Он и сам теперь понимал, что надежды на спасение уже не осталось, но что пользы было в этом сознаваться?

— Ну, как дела? — спросил Генри Каупервуд, с усилием поднимая глаза на сына.

— Да как тебе сказать, тучи нависли грозовые. Я решил, отец, созвать своих кредиторов и просить об отсрочке. Ничего другого мне не остается. Я лишен возможности реализовать сколько-нибудь значительную сумму. Я надеялся, что Стинер передумает, но об этом не может быть и речи. Его секретарь только что вышел отсюда.

— Зачем он приходил? — осведомился Каупервуд-старший.

— Хотел, чтобы я вернул ему чек на шестьдесят тысяч, выданный мне в уплату за облигации городского займа, которые я купил вчера.

Фрэнк, однако, умолчал как о том, что он заложил эти облигации, так и о том, что чек он употребил на погашение задолженности Джирардскому национальному банку и сверх того еще оставил себе тридцать пять тысяч наличными.

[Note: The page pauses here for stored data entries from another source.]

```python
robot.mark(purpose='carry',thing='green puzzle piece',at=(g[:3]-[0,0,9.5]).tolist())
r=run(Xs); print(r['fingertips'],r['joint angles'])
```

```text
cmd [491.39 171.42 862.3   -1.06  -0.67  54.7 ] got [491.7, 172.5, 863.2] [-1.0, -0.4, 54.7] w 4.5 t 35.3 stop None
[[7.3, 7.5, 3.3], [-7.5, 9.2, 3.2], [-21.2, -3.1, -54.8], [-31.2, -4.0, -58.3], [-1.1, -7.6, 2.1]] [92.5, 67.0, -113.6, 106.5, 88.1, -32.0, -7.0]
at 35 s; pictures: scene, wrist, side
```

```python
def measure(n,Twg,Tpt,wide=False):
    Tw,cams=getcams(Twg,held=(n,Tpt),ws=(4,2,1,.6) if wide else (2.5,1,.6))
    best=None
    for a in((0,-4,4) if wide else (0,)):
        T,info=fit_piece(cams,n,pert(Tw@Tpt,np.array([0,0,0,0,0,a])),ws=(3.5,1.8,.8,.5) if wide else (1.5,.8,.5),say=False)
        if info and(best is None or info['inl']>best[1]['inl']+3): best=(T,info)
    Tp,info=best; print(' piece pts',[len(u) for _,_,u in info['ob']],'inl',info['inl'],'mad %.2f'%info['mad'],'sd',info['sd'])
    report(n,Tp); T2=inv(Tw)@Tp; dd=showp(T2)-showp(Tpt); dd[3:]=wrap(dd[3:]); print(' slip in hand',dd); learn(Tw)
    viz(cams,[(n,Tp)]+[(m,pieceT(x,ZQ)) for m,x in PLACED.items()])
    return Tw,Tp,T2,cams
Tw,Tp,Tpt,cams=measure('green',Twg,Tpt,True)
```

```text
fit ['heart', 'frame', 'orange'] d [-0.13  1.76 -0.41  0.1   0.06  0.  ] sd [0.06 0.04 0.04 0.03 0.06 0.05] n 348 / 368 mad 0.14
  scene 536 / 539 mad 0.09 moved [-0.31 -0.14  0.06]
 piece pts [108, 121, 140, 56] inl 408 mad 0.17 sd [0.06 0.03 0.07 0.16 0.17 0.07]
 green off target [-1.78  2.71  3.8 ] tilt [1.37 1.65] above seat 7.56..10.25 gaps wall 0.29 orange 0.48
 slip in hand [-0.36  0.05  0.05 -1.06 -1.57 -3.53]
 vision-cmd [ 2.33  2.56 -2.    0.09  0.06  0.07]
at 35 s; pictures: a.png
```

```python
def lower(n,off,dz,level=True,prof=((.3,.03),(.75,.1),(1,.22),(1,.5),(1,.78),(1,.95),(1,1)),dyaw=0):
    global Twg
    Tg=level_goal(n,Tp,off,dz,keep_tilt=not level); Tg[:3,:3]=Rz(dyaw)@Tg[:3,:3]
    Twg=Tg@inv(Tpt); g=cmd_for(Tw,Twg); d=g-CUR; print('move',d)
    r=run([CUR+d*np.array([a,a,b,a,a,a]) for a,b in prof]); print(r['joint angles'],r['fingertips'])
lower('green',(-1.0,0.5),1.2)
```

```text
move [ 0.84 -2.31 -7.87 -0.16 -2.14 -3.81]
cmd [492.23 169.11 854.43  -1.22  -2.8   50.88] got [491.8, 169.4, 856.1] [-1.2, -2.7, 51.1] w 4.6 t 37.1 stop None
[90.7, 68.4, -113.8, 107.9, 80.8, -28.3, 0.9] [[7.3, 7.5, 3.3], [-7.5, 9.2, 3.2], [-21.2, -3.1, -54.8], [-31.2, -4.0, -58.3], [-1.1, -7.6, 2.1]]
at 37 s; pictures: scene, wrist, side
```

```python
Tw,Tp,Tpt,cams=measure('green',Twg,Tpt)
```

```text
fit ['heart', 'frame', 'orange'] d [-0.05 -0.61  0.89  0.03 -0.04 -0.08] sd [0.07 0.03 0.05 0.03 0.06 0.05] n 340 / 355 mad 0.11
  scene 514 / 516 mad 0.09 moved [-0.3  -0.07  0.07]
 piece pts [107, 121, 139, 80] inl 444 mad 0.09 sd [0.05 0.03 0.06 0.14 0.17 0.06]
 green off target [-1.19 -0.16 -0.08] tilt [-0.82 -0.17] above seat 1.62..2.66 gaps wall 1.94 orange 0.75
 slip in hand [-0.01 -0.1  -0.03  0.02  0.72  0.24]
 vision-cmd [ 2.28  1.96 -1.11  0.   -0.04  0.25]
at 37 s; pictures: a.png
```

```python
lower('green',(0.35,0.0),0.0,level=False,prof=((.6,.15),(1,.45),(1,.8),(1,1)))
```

— Ну, это уж из рук вон, — возмутился старый Каупервуд. — Я полагал, что у него больше здравого смысла. Ведь это совершенно законная сделка. Когда, ты говоришь, он уведомил тебя о необходимости прекратить покупку облигаций?

— Вчера около двенадцати.

— Он рехнулся! — лаконически заметил старик.

— Это все дело рук Молленхауэра, Симпсона и Батлера — я знаю. Они подбираются к моим акциям конных железных дорог. Но у них ничего не выйдет! Разве только после учреждения опеки по моим делам и после того, как уляжется паника. Преимущественное право приобретения этих бумаг будет предоставлено моим кредиторам. Пусть покупают у них, если хотят! Не будь этой истории со ссудой в пятьсот тысяч, я бы и не беспокоился. Мои кредиторы поддержали бы меня. Но как только это получит огласку!.. А тут еще выборы на носу! Надо тебе сказать, что я не желал портить отношения с Дэвисоном и заложил эти облигации. Я рассчитывал собрать достаточно денег и выкупить их. Ведь им, собственно говоря, следовало бы находиться в амортизационном фонде.